Namun, entah kenapa kini sikap Ibu kembali keras dan tidak mau tahu seperti semula. Ibu tidak setuju jika aku menikah dengan Mas Suryo.
“Dengar Santi! Ibu tidak akan pernah merestuimu untuk menikah dengan Mas Suryomu itu! Dia itu seorang Alkoholik dan suka ‘jajan’ sembarangan, Nduk. Kamu ‘kan tahu itu! Jangan kamu biarkan cinta dalam hatimu itu membutakan dirimu, Nduk.”
“iya, Bu. Santi tahu itu. Dan, justru hal itulah yang membuat Santi menerima lamaran Mas Suryo. Santi ingin merubah Mas Suryo agar tidak kecanduan alkohol dan ‘jajan’ sembarangan lagi. Dan, Mas Suryo juga berjanji demi Santi, dia akan berubah total dan menjadi suami yang baik.” Ujarku beralasan, dan sedikit berbohong kepada Ibu. Namun, aku tidak bisa membohongi hatiku sendiri bahwa aku menerima lamaran Mas Suryo karena aku benar-benar sudah kesengsem dengan wajahnya yang tampan dan tubuhnya yang gagah. Dan, hatiku juga tidak bisa munafik bahwa aku telah dibutakan oleh cintaku kepada Mas Suryo, seperti apa kata Ibu.

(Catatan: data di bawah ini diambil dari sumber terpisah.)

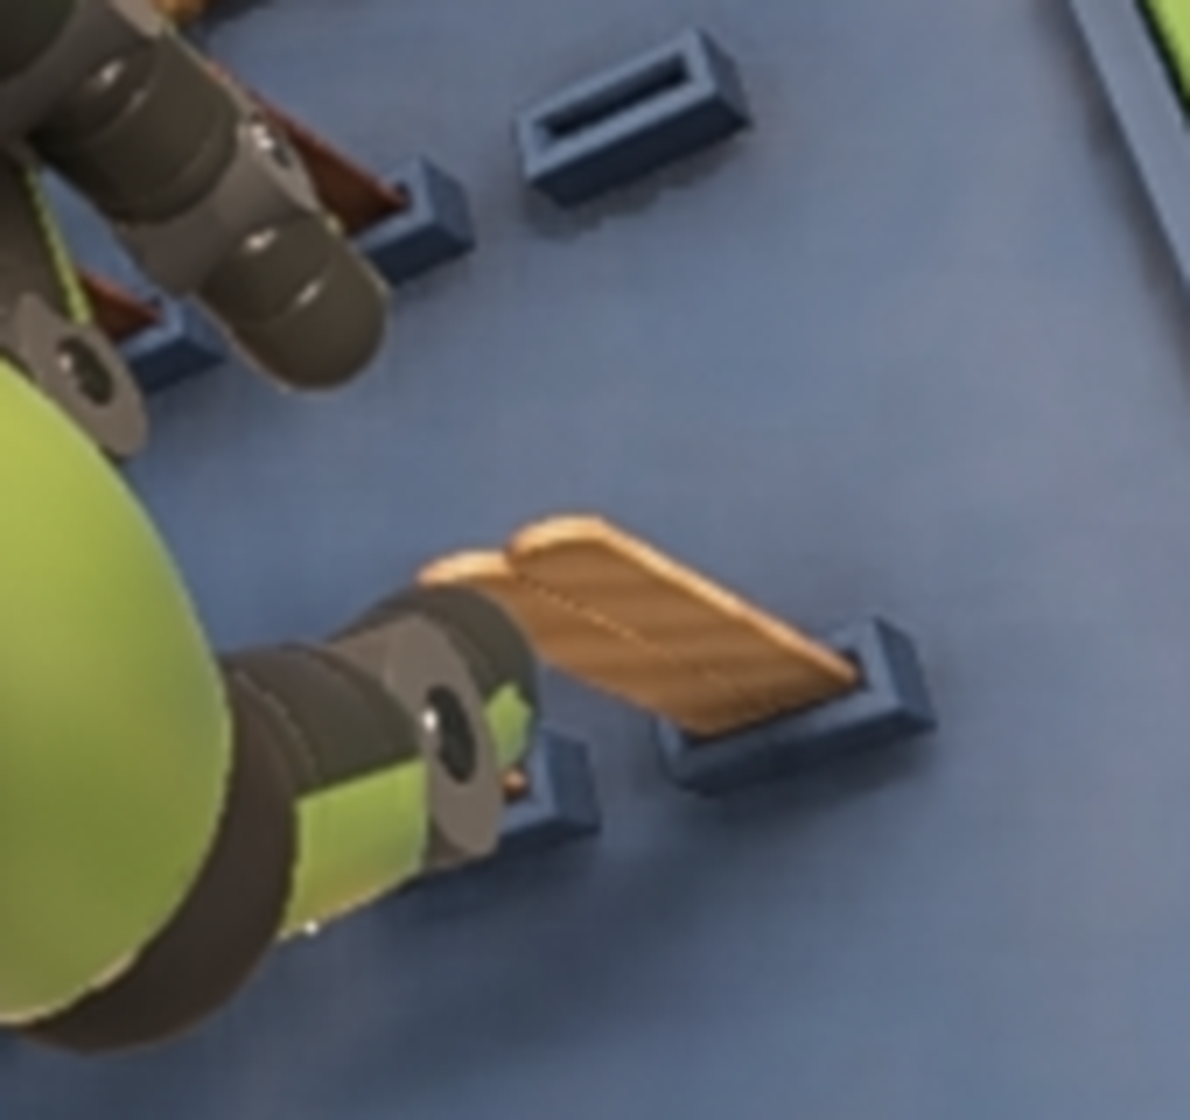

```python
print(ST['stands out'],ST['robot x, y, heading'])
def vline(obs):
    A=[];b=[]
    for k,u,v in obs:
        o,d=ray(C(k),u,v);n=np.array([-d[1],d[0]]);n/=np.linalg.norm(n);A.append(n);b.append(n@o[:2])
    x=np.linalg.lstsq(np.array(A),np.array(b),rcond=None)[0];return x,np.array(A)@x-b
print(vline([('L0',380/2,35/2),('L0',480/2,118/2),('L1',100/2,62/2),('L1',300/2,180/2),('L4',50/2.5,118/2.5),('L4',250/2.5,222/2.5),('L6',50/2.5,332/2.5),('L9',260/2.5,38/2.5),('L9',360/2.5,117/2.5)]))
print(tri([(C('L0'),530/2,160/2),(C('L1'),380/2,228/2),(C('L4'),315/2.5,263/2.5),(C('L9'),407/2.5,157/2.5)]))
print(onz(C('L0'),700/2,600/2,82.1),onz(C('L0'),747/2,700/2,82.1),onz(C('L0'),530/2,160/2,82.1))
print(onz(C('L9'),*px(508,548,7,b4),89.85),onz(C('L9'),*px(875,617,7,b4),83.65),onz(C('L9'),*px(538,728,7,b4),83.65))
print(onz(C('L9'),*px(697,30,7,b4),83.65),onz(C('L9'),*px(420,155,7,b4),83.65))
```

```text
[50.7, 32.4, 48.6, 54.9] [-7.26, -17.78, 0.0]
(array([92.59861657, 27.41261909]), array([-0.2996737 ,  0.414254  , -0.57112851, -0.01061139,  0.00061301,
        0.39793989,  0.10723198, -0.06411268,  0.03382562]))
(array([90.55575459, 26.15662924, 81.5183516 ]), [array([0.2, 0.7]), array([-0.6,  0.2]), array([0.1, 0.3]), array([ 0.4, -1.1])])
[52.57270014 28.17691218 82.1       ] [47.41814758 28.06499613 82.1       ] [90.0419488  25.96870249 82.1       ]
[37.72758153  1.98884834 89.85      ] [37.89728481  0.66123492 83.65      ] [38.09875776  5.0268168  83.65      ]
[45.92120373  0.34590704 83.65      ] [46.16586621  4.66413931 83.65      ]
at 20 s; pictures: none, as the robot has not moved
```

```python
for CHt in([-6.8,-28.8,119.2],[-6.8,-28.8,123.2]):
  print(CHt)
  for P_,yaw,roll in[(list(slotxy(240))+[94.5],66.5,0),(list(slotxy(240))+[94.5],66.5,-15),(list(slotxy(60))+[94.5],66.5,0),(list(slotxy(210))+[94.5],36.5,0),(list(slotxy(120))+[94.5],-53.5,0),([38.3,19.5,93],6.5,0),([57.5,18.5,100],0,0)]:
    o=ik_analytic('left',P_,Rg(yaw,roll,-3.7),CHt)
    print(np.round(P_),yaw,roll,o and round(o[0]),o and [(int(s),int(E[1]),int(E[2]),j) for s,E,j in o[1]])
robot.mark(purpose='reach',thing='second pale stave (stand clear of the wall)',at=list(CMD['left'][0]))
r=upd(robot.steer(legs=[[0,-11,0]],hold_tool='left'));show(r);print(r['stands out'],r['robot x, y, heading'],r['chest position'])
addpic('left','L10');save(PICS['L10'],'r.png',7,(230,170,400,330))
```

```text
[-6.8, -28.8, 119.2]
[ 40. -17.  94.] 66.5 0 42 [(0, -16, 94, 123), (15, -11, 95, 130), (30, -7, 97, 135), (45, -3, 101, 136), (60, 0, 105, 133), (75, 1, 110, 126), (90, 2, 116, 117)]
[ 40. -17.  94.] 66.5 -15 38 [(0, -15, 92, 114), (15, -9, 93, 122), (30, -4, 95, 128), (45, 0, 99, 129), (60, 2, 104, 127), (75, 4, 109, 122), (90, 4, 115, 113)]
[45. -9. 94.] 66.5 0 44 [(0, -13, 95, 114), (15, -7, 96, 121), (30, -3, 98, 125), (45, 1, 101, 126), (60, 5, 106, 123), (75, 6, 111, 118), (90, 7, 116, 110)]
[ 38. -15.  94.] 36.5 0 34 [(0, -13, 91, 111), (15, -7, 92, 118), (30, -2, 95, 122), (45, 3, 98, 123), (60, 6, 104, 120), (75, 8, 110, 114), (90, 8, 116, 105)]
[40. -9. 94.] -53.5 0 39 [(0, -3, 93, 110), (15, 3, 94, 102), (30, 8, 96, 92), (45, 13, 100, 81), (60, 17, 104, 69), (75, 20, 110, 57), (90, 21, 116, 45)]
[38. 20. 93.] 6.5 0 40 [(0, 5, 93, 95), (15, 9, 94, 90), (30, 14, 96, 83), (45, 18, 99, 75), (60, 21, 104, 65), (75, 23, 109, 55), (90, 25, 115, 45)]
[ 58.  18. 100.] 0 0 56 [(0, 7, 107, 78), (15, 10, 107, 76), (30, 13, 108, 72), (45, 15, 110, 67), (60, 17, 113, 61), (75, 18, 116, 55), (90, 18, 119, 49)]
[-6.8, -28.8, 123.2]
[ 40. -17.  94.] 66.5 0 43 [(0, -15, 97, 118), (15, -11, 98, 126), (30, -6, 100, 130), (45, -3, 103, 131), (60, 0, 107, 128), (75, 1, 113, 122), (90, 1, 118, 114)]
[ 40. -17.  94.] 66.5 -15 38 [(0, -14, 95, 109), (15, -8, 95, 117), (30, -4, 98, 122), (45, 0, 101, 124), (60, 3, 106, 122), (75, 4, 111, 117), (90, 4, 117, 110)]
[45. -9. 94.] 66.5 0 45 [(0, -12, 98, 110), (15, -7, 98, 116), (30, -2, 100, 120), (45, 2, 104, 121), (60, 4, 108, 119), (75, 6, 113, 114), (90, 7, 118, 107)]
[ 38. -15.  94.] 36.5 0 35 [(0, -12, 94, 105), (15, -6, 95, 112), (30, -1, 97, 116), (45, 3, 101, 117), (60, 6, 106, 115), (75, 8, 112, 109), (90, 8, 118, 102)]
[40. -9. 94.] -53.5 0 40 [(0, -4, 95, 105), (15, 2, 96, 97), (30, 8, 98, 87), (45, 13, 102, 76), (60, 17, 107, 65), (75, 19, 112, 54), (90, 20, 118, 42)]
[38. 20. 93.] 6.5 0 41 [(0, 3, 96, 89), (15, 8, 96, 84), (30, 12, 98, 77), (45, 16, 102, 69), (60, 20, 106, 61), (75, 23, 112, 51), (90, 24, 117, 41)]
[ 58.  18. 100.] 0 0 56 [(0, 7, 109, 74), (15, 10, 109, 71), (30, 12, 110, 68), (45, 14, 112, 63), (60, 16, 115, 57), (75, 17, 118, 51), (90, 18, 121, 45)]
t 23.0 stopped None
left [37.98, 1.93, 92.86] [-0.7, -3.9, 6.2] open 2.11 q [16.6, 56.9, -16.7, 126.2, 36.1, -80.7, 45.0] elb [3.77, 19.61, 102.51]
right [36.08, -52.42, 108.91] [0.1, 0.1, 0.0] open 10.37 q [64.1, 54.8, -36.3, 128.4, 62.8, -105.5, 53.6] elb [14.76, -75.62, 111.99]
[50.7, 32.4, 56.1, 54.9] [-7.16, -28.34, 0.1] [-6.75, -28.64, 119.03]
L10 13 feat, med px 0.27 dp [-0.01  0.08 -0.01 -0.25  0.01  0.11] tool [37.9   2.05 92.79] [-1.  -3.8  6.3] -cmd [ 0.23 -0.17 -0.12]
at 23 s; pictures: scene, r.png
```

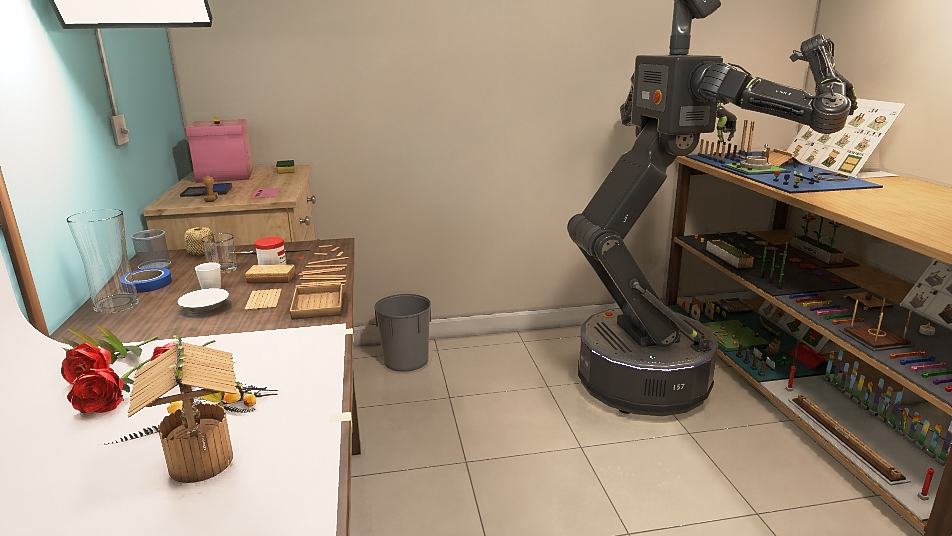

“ah, semua laki-laki sama saja. Selalu janji dan janji, namun tidak pernah ditepati. Dan, lagi pula, Nduk, apa kamu tidak takut kalau-kalau dia itu sudah terkena AIDS. Ibu khawatir kamu juga akan tertular nanti, Nduk.”
“Mas Suryo belum sampai mengidap virus HIV, Bu. Ini buktinya.” Ujarku sembari menyodorkan lembaran kertas hasil tes urine dan darah Mas Suryo yang negatif mengidap virus HIV.
Ibu hanya terdiam, tak bisa berkata apa-apa.
“Baiklah, Nduk. Sekarang semua terserah kamu. Seperti yang selalu ayahmu bilang setiap kali Ibu memarahimu dulu, bahwa hidupmu ada di tanganmu sendiri, bukan di tangan Ibu. Sebagai seorang Ibu, kewajiban Ibu hanya menasehati dan menuntun kamu. Selebihnya itu hak kamu, Nduk. Tapi …. “ tiba-tiba Ibu terhenti berucap, menangis.
“tapi apa, Bu.”
“tapi seandainya ada sesuatu yang terjadi padamu kelak, Nduk, sesuatu yang buruk yang selalu muncul dalam firasat Ibu. Ibu takut, Nduk. Ibu takut kalau firasat itu benar-benar terjadi. Ibu mengkhawatirkanmu, Nduk.” Spontan Ibu mendekapku erat, menangis tersedu-sedu.
“Ibu jangan berfirasat seperti itu. Santi juga jadi takut, Bu. Bukan takut karena itu,Bu. Tapi karena … karena Santi takut sesuatu yang buruk itu terjadi karena Santi kualat dengan Ibu.” Entah kenapa tiba-tiba kata-kata ‘kualat’ terlontar dari bibirku. Mungkin karena aku merasa telah berbohong kepada Ibu. Aku pun menangis dalam dekapan Ibu. Kami berdua larut dalam tangis.
***
Setahun berlalu sudah. Kini, masih dengan posisi yang sama, saling berdekapan erat, kami saling menumpahkan tangis sedih seorang Ibu dan tangis penyesalan sang anak. Mas Suryo ternyata telah berbohong soal hasil test urine dan darahnya yang negatif HIV. Semua itu dia lakukan karena agar aku mau menerima lamarannya. Namun, Mas Suryo akhirnya tidak kuat mendengar dan menanggung beban telah berbohong dan bersalah kepada kami bahwa aku dan bayi yang baru saja lahir dari rahimku ini, yang juga darah daging Mas Suryo ternyata positif HIV. Dan, Mas Suryolah sumber dari virus HIV itu. Mas Suryo gantung diri selang beberapa saat mendengar berita buruk itu, dan di saku bajunya ku temukan sebuah surat permintaan maaf yang sedalam-dalamnya darinya serta selembar kertas hasil test urine dan darahnya yang sesungguhnya, positif HIV.
Aku hanya bisa menangis sejadi-jadinya dalam pelukan Ibu. Ingin aku kembali ke rahim Ibu, lalu terlahir kembali dan mensetting kembali cerita hidupku dengan benar, mematuhi segala perintah Ibu. Namun, apa mau dikata. Nasi sudah menjadi bubur. Dan, bayi yang lahir dari rahimku ini, seandainya dia tahu, mungkin dia pun hendak ingin kembali ke rahimku dan tidak ingin terlahir kembali. Namun, mau dikata apa. Bubur sudah tidak bisa berubah menjadi nasi.
Haruskah aku melakukan hal yang sama seperti yang dilakukan Mas Suryo? Gantung diri dengan sebuah kertas berisi permintaan maafku yang sedalam-dalamnya kepada Ibu karena aku telah berbohong kepada beliau?